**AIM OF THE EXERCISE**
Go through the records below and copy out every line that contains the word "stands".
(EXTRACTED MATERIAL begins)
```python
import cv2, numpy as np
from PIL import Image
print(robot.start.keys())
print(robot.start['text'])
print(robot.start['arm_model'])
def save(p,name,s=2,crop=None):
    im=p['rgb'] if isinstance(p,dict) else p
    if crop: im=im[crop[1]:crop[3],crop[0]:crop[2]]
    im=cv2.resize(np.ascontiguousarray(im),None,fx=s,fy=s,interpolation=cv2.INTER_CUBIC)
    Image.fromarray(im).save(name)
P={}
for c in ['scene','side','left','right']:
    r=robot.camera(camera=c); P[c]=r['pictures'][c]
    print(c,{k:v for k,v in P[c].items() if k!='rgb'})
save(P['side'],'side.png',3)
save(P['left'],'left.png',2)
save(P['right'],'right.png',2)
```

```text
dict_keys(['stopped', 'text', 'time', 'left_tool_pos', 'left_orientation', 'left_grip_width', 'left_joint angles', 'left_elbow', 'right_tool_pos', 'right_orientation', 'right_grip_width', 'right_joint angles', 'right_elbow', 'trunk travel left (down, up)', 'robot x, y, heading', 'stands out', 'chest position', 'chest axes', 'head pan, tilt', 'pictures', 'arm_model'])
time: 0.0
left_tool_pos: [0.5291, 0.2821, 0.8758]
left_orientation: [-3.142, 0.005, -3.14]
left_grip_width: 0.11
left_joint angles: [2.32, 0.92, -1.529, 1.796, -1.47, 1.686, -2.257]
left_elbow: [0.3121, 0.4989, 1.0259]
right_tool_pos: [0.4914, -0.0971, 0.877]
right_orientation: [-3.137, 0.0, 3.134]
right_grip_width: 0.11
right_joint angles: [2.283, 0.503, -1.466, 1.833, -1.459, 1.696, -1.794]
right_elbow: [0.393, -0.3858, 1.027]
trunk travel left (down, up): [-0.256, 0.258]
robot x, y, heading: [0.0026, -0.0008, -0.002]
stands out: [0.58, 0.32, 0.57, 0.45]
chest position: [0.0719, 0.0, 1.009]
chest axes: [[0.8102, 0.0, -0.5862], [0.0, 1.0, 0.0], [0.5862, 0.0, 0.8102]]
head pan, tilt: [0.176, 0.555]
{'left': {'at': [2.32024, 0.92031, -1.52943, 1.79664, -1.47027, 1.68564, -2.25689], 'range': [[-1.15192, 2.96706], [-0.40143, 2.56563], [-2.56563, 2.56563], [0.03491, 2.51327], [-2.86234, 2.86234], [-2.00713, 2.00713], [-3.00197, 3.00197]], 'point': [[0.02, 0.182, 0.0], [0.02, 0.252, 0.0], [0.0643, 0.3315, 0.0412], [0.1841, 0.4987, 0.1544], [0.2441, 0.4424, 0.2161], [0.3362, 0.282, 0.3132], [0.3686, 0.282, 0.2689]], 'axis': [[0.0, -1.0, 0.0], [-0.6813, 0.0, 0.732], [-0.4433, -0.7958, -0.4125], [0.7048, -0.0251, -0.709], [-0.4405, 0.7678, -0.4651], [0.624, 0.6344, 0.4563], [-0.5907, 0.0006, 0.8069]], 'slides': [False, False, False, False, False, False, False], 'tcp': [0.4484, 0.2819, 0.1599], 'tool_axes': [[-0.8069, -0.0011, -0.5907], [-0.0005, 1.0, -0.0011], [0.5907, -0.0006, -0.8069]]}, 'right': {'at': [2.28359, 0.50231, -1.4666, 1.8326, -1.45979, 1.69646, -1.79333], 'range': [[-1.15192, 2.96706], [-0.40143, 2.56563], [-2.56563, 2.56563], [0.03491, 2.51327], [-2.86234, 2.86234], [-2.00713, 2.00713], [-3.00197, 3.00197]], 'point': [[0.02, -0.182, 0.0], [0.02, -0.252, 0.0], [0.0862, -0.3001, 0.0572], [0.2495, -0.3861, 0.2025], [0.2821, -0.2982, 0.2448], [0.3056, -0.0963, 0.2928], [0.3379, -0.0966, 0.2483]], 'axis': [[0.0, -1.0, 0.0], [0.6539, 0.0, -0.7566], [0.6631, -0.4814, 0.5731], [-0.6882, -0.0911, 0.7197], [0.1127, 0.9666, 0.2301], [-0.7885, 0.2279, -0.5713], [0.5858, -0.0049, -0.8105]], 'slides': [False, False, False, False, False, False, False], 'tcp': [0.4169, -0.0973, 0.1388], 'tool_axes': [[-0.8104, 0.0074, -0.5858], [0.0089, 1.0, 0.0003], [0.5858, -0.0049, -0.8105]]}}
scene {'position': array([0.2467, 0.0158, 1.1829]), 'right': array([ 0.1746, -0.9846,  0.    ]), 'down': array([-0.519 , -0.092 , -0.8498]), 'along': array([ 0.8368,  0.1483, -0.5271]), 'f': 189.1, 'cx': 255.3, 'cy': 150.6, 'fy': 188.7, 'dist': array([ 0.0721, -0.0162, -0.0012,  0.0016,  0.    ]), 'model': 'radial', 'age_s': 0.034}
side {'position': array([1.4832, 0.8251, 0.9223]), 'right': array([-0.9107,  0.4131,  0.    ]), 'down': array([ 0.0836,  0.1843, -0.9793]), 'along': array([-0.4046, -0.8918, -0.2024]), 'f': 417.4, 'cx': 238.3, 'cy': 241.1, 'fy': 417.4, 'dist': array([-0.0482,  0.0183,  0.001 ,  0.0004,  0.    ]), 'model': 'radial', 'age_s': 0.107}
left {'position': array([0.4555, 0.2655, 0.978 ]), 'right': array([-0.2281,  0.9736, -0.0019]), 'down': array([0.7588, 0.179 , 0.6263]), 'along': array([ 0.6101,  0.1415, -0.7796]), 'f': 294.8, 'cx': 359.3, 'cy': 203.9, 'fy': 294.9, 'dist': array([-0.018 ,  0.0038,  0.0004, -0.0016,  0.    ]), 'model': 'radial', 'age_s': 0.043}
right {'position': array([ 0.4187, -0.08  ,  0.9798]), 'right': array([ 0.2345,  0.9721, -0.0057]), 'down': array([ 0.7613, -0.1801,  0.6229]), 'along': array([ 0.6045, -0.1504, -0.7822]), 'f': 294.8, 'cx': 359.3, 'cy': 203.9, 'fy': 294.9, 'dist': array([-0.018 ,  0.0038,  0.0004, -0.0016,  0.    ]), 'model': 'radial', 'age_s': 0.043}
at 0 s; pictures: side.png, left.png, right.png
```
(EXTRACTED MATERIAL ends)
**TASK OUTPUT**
dict_keys(['stopped', 'text', 'time', 'left_tool_pos', 'left_orientation', 'left_grip_width', 'left_joint angles', 'left_elbow', 'right_tool_pos', 'right_orientation', 'right_grip_width', 'right_joint angles', 'right_elbow', 'trunk travel left (down, up)', 'robot x, y, heading', 'stands out', 'chest position', 'chest axes', 'head pan, tilt', 'pictures', 'arm_model'])
stands out: [0.58, 0.32, 0.57, 0.45]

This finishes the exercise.